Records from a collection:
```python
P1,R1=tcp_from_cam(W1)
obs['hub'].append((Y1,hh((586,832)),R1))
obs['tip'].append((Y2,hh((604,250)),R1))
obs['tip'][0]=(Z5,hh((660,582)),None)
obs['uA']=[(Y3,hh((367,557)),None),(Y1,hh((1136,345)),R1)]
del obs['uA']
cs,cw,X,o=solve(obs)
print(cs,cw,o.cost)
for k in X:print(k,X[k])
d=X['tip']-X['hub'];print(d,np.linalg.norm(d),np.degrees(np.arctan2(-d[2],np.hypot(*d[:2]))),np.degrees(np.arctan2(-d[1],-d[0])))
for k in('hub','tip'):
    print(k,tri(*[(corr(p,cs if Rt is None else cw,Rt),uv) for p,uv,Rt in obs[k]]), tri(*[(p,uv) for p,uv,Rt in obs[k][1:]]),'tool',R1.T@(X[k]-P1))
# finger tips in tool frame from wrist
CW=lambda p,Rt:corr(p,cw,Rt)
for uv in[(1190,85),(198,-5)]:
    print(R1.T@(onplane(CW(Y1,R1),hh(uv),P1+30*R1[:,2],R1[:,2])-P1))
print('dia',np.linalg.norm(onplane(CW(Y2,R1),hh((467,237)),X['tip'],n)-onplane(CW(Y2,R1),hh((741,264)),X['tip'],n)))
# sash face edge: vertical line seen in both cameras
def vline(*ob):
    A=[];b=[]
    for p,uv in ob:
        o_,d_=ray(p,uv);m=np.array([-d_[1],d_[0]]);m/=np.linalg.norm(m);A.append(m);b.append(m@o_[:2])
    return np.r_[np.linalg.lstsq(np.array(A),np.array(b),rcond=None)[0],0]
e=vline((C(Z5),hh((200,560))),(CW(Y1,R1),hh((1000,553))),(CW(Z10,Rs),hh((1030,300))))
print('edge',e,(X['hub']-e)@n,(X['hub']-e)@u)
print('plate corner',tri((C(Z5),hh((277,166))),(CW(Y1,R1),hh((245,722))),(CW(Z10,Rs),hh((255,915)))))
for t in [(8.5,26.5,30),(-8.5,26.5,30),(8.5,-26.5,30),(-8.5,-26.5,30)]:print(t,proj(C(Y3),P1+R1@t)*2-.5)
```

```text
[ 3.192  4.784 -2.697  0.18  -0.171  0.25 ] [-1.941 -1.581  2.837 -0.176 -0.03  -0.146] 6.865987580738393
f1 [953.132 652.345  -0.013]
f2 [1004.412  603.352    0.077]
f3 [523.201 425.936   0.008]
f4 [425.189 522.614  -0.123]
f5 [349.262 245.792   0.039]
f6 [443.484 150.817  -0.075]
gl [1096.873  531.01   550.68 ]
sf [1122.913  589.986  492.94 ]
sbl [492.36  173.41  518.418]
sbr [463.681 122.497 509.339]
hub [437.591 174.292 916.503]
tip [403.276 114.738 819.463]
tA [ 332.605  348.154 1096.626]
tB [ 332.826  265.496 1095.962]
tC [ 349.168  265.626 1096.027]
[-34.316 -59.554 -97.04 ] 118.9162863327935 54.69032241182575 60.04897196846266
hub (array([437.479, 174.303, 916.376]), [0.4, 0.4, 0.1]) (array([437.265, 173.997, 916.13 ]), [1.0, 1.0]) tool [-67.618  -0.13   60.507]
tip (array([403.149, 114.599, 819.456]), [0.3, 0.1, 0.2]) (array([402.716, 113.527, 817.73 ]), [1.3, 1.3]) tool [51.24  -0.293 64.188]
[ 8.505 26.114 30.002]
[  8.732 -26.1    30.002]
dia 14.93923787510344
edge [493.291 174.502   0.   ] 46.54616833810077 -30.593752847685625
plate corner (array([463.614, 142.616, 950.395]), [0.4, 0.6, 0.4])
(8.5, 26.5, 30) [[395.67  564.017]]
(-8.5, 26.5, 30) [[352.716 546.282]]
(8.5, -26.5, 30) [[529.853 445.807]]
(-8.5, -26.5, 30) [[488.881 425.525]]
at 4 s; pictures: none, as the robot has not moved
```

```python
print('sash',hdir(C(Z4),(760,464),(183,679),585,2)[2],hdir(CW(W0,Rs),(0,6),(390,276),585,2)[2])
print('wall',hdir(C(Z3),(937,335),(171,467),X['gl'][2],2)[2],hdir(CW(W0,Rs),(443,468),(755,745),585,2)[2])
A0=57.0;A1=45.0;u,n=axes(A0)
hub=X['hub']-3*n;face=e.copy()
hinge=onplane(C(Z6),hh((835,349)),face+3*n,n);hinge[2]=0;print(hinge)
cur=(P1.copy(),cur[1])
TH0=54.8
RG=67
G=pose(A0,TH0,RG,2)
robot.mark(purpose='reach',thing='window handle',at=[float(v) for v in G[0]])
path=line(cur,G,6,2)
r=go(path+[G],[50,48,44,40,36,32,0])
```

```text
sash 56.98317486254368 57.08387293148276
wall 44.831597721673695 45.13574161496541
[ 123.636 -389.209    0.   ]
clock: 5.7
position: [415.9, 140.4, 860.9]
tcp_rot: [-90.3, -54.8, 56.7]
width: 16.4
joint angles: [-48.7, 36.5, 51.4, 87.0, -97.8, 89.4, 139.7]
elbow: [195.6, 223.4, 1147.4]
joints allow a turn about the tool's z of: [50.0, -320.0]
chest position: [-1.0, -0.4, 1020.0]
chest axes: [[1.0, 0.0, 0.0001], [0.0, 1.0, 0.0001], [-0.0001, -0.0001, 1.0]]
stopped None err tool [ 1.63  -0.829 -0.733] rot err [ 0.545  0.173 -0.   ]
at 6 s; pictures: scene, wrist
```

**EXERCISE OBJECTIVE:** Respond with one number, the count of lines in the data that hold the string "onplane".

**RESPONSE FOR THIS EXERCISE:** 3